Dated:  December 10, 1996          By /S/ JAMES D. AZZAR
                                      James D. Azzar, President


Dated:  December 10, 1996          /S/ JAMES D. AZZAR
                                   James D. Azzar



























               Page 10 of 10 Pages
<PAGE>
                                APPENDIX A


                       NOTICE OF PROPOSED RESOLUTION




          This Notice and the accompanying resolution are submitted to the
shareholders of Badger Paper Mills, Inc. ("Badger") pursuant to Wis. Stat.
<Section> 180.1150 on behalf of Bomarko, Inc. ("Bomarko"), Extrusions
Division, Inc. ("EDI"), and James D. Azzar (collectively referred to as the
"Investors").  The Investors request a shareholder vote to approve
restoration of full voting power to the Investors in the event that the
Investors purchase shares of Badger in excess of 20% of the voting power in
the election of directors.

          Recent strategic actions by the Issuer and continuing substantial
operating losses have caused the Investors to reevaluate the risks and
prospects of their investment in Badger.  Investors now believe that the
most viable strategy by which the Investors and other stockholders can
limit the risk of further substantial losses in the value of their
investment in Badger may be to pursue a prompt sale of Badger or its
assets.  The Investors intend to communicate with management and take other
measures to encourage the board of directors and management to take
appropriate measures to maximize stockholders' value, including, if
feasible, a sale of Badger or its assets.

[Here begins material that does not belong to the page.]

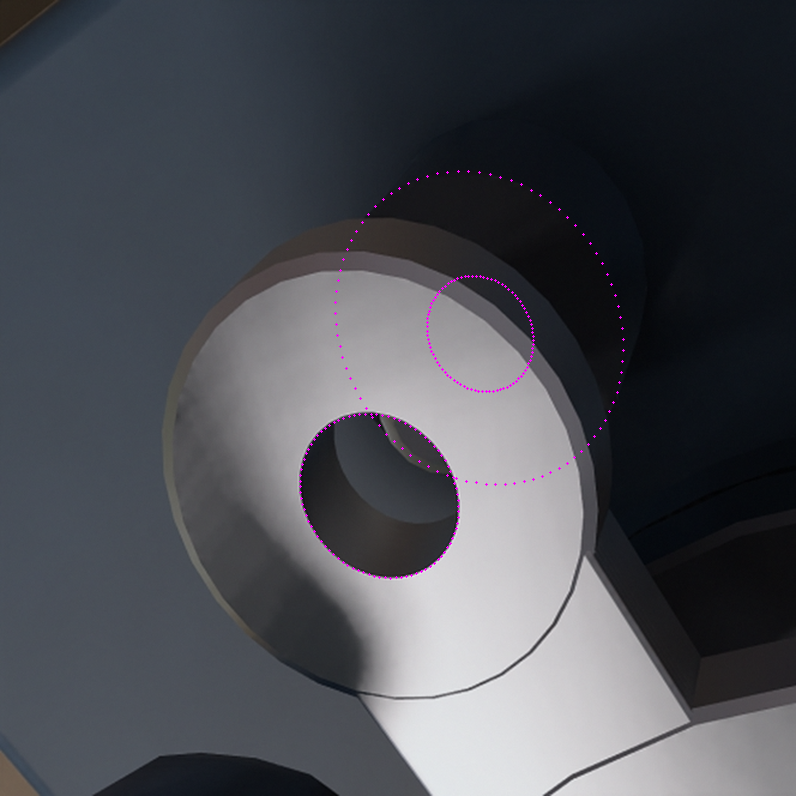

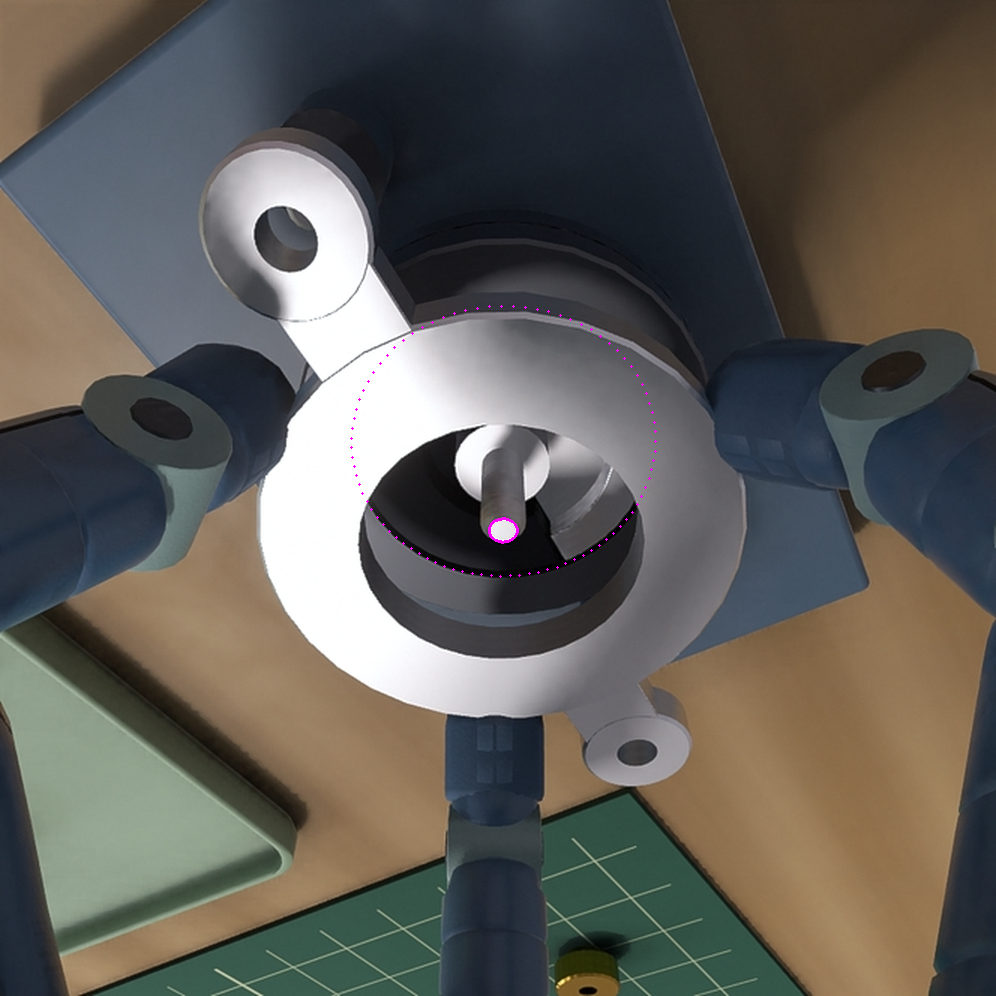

          The Investors may acquire additional shares of the Issuer for the
purpose of enhancing their ability to influence management, to promote a
sale of the Issuer, or to supplement or protect their investment.  However,
the Investors believe that purchases of shares without full voting rights
would not further this purpose.  The Investors believe that approval of the
proposed resolution, perhaps accompanied by further purchases of Shares,
would tend to enhance the Investors' ability to encourage the board of
directors and management to maximize shareholder value.
 
          At this time, the Investors propose to acquire more than 20
percent but less than 50 percent of the total Badger Shares outstanding. 
The Investors propose to acquire such shares with cash on hand or obtained
from the sale of other investment securities, or from existing lines of
credit.  Purchases will be made on the open market and in privately
negotiated transactions with individual shareholders of Badger.  Although
the Investors have no present intention to purchase shares otherwise than
as set forth above, they reserve the right to acquire shares by any lawful
means. 

          If Badger is offered for sale, the Investors might or might not
offer to acquire Badger or some or all of its assets.  However, the desire
of the Investors to pursue a sale of the Issuer is not primarily motivated
by an intent to acquire Badger or any substantial portion of its assets. 
<PAGE>
The Investors believe that the defensive provisions included in the
Issuer's articles of incorporation and certain laws available to the board
of directors of the Issuer in the state of Wisconsin render it
comparatively unlikely that the Investors could acquire control of Badger
or its assets without the support of the present board of directors.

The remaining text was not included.